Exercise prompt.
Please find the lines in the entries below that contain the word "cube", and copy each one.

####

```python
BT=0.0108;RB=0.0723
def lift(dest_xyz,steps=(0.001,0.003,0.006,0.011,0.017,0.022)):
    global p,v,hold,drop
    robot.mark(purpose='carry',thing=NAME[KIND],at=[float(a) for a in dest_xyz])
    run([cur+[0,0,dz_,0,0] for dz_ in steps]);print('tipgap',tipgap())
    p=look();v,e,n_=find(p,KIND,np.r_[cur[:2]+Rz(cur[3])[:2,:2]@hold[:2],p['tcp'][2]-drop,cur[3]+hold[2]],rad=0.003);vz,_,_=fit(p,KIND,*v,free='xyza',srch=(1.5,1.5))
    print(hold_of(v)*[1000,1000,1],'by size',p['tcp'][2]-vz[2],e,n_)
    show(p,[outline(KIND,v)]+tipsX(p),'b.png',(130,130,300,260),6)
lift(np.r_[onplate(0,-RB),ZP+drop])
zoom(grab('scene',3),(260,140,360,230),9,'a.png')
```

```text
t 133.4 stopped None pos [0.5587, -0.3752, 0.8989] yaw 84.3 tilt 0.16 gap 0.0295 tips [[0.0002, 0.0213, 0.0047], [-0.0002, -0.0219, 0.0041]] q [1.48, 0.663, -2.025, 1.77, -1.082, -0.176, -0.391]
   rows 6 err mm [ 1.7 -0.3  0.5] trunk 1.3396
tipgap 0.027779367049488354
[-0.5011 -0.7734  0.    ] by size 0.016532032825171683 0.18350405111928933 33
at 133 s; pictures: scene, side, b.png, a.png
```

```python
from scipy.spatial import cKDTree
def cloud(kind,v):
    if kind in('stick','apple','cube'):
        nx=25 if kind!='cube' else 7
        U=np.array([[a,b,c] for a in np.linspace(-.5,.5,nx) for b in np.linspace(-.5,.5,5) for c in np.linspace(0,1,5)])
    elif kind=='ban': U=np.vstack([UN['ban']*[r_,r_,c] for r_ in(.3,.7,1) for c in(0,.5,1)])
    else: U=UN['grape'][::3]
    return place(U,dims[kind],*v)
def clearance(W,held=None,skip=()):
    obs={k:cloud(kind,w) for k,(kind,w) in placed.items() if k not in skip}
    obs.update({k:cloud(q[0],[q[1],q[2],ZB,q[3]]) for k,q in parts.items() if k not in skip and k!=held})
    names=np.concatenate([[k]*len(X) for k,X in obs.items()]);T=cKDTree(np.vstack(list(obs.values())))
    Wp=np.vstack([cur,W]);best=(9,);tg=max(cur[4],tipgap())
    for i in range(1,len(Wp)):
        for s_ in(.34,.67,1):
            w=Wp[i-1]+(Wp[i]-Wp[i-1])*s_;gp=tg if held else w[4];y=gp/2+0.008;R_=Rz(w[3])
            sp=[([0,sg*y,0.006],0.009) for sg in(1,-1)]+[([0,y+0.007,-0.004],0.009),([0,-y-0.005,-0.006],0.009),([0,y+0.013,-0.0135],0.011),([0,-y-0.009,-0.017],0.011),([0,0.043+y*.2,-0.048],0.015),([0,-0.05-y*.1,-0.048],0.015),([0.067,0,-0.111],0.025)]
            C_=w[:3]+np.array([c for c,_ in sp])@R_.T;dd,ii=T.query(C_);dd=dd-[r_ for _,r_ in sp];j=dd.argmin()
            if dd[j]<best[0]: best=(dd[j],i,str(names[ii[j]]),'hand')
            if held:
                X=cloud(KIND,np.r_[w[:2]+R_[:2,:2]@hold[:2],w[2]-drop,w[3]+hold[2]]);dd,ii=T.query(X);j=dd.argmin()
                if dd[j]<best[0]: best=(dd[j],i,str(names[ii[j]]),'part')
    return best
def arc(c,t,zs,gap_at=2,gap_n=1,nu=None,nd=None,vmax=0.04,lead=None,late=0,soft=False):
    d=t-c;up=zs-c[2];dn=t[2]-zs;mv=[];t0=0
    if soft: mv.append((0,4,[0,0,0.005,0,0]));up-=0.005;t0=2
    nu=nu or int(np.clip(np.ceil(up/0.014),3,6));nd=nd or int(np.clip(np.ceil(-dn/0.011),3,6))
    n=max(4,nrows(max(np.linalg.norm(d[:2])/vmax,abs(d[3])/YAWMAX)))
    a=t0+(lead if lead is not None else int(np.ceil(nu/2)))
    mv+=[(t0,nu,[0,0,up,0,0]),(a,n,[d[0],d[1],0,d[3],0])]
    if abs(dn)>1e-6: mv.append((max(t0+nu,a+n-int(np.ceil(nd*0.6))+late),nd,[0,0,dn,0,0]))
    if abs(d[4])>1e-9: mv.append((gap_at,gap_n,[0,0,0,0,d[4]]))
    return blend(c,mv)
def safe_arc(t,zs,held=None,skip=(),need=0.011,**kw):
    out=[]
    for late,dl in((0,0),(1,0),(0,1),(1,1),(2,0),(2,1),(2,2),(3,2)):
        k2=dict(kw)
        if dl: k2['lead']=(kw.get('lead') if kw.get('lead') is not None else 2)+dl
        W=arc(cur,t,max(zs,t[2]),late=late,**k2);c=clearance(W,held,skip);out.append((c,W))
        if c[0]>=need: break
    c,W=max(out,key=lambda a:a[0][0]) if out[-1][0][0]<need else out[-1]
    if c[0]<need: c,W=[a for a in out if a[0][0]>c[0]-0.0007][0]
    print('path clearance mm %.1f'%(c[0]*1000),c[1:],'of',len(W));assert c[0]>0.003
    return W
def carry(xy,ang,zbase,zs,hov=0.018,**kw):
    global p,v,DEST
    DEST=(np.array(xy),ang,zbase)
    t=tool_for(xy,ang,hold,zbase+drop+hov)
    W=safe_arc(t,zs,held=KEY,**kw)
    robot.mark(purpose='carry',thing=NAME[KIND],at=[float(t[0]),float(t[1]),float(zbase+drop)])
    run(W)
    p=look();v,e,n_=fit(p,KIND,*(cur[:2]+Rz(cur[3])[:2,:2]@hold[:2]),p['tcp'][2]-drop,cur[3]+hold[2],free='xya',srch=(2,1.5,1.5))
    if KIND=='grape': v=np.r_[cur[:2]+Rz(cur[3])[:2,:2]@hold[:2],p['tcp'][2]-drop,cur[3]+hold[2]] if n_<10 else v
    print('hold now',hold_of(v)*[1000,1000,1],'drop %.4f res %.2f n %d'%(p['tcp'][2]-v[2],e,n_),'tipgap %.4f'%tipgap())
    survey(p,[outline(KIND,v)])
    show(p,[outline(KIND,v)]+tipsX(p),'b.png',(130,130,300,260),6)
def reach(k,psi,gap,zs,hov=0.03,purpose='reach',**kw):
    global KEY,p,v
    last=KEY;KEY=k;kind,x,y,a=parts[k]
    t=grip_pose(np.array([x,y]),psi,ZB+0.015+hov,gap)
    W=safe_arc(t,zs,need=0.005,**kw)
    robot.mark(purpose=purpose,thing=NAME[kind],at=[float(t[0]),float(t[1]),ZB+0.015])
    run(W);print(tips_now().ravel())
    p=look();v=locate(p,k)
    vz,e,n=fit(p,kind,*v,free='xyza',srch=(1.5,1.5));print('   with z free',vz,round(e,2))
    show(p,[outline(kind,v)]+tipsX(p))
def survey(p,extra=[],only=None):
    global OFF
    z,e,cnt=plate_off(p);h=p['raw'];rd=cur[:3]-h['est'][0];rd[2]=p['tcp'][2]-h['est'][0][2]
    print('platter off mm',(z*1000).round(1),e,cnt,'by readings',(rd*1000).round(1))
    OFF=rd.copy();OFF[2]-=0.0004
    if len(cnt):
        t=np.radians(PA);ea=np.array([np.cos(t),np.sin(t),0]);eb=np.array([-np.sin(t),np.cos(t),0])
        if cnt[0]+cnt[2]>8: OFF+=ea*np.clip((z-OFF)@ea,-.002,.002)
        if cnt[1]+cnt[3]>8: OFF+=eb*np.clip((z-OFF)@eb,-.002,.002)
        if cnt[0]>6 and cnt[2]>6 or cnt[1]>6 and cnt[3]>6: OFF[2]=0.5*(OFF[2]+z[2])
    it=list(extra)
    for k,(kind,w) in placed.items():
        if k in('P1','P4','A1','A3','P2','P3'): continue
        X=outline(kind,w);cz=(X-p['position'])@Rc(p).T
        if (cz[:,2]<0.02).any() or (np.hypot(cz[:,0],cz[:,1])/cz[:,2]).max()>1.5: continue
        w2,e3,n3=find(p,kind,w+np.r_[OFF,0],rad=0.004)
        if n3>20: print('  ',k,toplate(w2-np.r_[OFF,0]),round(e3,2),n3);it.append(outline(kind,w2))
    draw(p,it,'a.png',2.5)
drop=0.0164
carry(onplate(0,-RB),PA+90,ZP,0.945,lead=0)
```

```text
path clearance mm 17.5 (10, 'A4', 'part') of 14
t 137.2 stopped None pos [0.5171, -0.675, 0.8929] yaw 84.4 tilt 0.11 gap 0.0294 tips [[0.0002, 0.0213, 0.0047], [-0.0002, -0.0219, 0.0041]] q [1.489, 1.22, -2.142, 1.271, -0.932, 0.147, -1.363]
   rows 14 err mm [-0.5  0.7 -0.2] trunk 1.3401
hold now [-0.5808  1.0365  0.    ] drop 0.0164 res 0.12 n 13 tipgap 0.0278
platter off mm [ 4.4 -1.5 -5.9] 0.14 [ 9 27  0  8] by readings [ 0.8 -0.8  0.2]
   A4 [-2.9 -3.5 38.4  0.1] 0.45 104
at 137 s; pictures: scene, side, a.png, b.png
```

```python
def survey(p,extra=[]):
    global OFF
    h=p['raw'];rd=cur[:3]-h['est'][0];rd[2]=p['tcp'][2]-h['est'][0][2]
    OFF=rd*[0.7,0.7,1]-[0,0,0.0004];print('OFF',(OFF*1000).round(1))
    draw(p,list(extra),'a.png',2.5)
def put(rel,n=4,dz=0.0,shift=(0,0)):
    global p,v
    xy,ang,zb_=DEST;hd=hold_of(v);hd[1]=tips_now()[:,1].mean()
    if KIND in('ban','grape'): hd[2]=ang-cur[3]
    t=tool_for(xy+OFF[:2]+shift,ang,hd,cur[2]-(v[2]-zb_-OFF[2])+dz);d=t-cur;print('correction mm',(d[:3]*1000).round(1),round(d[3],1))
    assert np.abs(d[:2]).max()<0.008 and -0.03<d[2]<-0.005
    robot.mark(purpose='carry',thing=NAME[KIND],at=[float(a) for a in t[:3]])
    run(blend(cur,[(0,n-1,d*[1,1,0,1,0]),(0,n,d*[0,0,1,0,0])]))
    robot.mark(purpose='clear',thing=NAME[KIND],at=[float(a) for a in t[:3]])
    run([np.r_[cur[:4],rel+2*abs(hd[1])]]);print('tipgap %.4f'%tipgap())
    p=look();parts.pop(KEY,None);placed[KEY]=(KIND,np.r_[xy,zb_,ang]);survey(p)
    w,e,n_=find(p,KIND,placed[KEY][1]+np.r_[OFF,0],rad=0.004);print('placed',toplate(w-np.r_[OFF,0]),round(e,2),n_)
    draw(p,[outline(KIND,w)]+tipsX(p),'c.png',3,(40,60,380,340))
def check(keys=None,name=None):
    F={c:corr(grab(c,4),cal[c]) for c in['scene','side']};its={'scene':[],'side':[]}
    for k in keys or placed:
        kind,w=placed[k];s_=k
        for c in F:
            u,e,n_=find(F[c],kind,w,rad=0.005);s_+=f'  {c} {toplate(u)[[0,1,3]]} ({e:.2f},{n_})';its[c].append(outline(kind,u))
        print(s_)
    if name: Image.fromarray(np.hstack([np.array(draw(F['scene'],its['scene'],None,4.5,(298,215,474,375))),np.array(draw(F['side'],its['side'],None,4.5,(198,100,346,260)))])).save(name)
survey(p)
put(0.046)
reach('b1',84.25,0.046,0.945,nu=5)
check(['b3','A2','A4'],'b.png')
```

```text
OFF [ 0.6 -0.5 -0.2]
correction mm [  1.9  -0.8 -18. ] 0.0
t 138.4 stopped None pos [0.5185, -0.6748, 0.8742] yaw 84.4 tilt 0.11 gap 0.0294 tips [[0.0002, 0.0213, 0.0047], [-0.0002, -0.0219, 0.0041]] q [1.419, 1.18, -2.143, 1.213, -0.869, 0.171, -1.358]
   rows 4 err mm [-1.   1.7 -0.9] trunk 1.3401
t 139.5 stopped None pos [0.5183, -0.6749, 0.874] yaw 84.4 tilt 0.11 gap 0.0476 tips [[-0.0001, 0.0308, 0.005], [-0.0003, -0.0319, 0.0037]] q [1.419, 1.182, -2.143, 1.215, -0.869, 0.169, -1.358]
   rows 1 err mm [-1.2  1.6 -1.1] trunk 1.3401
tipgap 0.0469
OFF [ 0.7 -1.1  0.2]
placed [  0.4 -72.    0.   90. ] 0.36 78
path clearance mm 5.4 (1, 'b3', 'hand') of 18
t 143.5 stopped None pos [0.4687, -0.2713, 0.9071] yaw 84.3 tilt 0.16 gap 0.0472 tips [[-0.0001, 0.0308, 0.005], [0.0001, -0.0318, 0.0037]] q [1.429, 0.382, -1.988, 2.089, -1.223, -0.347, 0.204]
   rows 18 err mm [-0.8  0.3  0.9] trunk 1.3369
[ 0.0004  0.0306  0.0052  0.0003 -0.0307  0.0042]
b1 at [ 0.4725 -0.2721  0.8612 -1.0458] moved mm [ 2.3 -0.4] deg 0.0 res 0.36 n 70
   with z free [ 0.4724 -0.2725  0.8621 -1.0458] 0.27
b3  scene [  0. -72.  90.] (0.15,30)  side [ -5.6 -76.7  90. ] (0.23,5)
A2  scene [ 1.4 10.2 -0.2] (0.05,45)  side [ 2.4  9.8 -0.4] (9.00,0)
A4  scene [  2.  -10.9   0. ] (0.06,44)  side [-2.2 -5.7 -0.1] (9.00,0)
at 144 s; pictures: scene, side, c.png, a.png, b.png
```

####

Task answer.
    if kind in('stick','apple','cube'):
        nx=25 if kind!='cube' else 7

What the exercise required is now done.